My Tale Part One: Requiem for an Automobile

Where to Start

About 6 months ago my current car began a slow downward spiral of quality. I never loved this car particularly much, but nonetheless it had served me well for nearly an entire year. My car had braved the frozen tundra of Cleveland’s winter and survived. Not even two foot tall snow drifts could slow down this absolute beast of a car.

My 1995 Buick Century Special Sedan; you put the special in “Special Sedan”. With your mighty four cylinder roaring, you seethe with several horsepower. You barrel down the street with no regard for human life, with your turn signal silently blinking, no need to make a noise to the driver telling him that the turn signal is on. You know he’s going to turn right, eventually. You stalwartly defend yourself from passengers, no need to let them in until the driver is safely in the car.

So what has crippled this mighty automobile, this Thor’s chariot?

It doesn’t have a brain.

Yes, some idiotic GM engineer in 1995 decided it was a good idea to cram as many electronic components into this econo-car as was technically possible at the time. Probably so they could all fail at the same time and leave the car a witless dullard. Thank you, GM Engineer. Bravo.

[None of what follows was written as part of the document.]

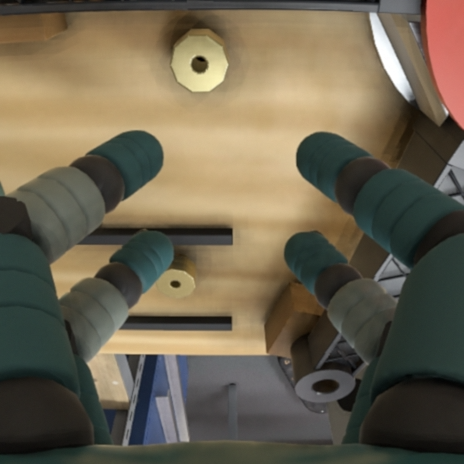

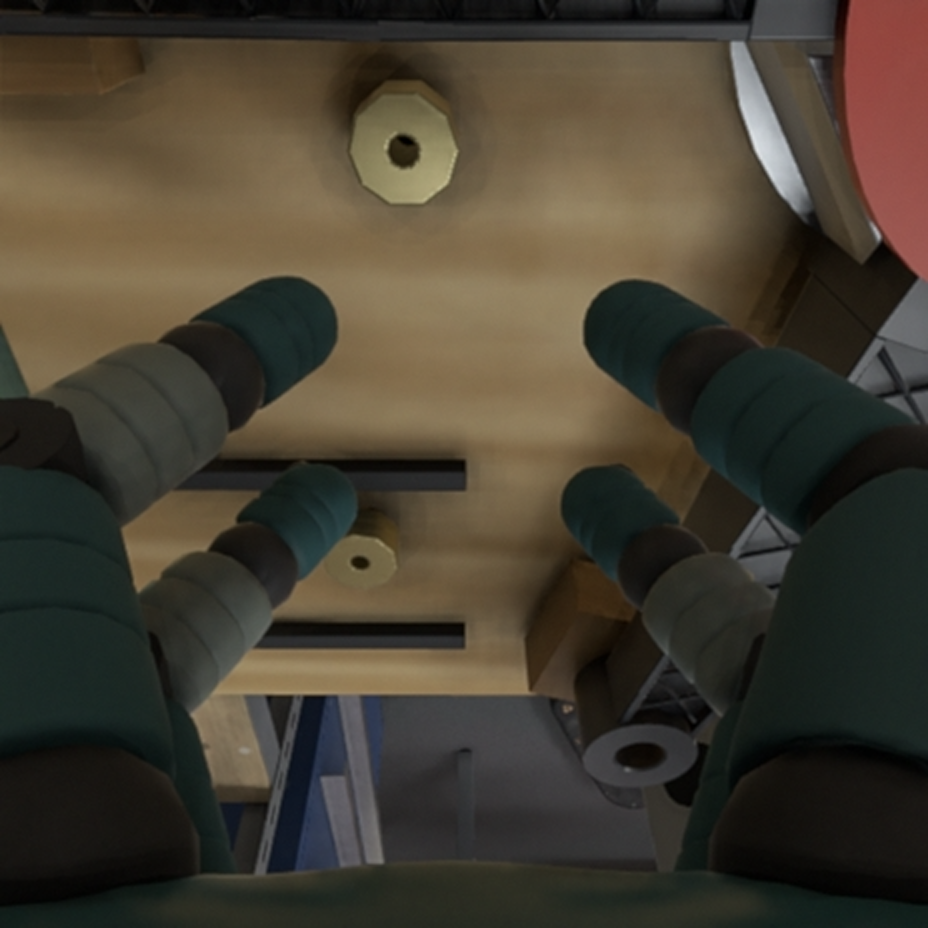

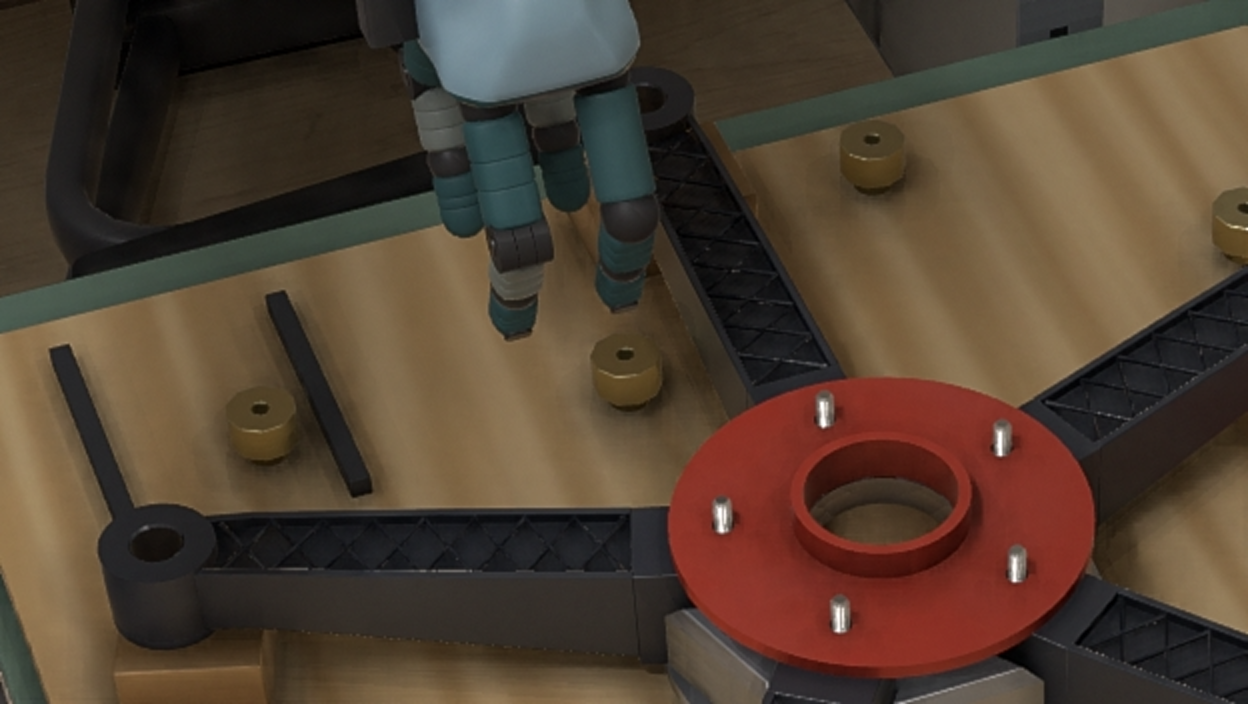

When I even think of touching my brake pedal the car gets really flustered, like a patient with a lobotomy gone wrong the car has no clue what it wants to do. According the scan done at the auto shop my Buick thinks it’s going zero miles an hour and is decelerating at a value approaching negative infinity miles per hour, simultaneously…at all times. My poor flustered car reacts to this information by fully activating my anti-lock braking system at all times.

If you are unfamiliar with what this is like imagine that stepping on your brakes on the highway at 70 miles an hour makes it feel like you are careening through a split log and caltrops factory at roughly the same speed. At lower speeds the effect is much more subdued; more akin to you and your passengers being really into the music on the radio, uncontrollably bobbing along to the beat.

To Fix or Not to Fix

For those who aren’t in the know about cars: this is extremely dangerous. Any time your brakes are doing something other than fully being applied you are going to take longer to stop. This isn’t a problem in the winter when you already stop early because of inclimate weather, but in the summer when everyone else is stamping on their brakes and actually stopping it is only a matter of time until I’m threatening my continued existence.

Remember how I said a shop scanned the computer on the car. Well, they also gave me an estimate for my car: don’t fix it. To replace the burned out ABS sensors alone (which were all they could do) would be three times the net worth of the automobile. Total repairs, much of which would need to be done at a dealership, would total in excess of $4,000.

So what car do I get to replace this piece of shit?